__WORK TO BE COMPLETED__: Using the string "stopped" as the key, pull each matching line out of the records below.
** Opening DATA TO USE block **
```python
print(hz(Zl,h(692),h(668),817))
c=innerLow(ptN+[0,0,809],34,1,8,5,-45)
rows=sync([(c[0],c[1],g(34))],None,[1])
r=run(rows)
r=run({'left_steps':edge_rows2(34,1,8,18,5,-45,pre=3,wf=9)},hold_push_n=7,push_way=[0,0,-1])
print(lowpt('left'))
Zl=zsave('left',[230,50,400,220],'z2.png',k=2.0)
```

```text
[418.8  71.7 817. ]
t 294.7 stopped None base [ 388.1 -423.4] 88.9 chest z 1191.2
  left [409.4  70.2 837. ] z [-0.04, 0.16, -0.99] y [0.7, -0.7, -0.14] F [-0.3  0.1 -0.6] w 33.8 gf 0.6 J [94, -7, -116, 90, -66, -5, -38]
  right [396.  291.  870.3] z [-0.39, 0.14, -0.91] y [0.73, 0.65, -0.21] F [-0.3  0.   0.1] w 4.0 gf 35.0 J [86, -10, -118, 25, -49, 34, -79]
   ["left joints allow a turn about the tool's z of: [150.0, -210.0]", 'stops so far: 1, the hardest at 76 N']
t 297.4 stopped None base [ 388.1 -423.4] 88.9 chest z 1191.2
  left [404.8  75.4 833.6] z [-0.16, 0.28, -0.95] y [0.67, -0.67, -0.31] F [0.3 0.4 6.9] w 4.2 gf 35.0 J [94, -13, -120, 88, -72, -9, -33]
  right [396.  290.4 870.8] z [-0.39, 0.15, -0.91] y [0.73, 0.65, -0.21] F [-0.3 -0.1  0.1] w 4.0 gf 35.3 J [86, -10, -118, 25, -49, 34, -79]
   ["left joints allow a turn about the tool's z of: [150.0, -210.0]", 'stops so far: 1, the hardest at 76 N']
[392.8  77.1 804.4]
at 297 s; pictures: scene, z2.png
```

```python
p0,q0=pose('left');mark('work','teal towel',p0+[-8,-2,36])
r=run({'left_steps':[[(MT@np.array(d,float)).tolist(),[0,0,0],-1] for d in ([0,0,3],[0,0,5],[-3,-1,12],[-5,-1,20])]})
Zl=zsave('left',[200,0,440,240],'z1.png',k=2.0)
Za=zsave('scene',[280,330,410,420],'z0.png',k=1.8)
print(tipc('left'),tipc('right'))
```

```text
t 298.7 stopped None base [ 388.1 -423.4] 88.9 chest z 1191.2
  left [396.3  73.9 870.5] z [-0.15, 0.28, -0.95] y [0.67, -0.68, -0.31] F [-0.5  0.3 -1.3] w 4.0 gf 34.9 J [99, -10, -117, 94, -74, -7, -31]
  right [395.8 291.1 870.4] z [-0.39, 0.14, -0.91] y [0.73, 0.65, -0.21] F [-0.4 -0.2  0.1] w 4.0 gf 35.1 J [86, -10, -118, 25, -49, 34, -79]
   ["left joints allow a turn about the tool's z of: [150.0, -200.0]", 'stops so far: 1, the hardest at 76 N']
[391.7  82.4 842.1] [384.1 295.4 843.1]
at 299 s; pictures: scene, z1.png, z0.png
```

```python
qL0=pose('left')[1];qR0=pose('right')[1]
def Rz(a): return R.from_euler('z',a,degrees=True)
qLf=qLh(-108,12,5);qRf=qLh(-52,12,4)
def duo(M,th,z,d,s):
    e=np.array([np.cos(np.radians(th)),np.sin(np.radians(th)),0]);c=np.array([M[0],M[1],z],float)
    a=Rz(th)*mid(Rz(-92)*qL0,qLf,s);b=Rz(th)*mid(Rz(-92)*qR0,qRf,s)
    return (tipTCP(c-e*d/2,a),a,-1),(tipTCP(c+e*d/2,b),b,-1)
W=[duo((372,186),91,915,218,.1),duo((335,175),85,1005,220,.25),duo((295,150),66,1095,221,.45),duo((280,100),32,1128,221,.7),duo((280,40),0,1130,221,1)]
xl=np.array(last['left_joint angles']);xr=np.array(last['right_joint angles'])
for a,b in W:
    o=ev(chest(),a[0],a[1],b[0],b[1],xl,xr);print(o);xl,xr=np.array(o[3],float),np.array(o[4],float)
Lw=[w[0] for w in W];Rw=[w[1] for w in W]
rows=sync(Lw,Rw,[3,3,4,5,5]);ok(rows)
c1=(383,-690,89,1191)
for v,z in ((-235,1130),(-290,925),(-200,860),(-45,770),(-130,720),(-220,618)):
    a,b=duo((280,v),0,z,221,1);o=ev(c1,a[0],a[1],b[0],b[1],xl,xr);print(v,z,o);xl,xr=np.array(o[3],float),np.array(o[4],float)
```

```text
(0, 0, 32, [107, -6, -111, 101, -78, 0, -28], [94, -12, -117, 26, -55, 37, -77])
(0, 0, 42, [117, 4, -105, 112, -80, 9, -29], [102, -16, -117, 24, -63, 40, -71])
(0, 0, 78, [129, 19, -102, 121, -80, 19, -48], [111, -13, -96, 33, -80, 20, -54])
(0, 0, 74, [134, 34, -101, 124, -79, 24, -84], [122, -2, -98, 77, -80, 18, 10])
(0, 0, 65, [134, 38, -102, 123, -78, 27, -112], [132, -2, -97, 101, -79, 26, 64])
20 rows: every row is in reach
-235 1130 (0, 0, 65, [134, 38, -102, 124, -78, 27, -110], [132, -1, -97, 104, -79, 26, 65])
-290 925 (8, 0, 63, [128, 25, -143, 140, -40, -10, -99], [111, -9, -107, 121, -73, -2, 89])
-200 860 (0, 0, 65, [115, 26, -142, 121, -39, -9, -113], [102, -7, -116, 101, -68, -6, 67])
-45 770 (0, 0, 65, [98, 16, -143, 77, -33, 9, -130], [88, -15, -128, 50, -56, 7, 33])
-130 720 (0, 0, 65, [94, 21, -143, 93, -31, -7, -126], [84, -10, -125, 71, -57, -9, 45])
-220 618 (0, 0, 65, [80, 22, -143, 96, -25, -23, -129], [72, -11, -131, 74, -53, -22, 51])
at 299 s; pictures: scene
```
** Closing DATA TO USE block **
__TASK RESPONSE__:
t 294.7 stopped None base [ 388.1 -423.4] 88.9 chest z 1191.2
t 297.4 stopped None base [ 388.1 -423.4] 88.9 chest z 1191.2
t 298.7 stopped None base [ 388.1 -423.4] 88.9 chest z 1191.2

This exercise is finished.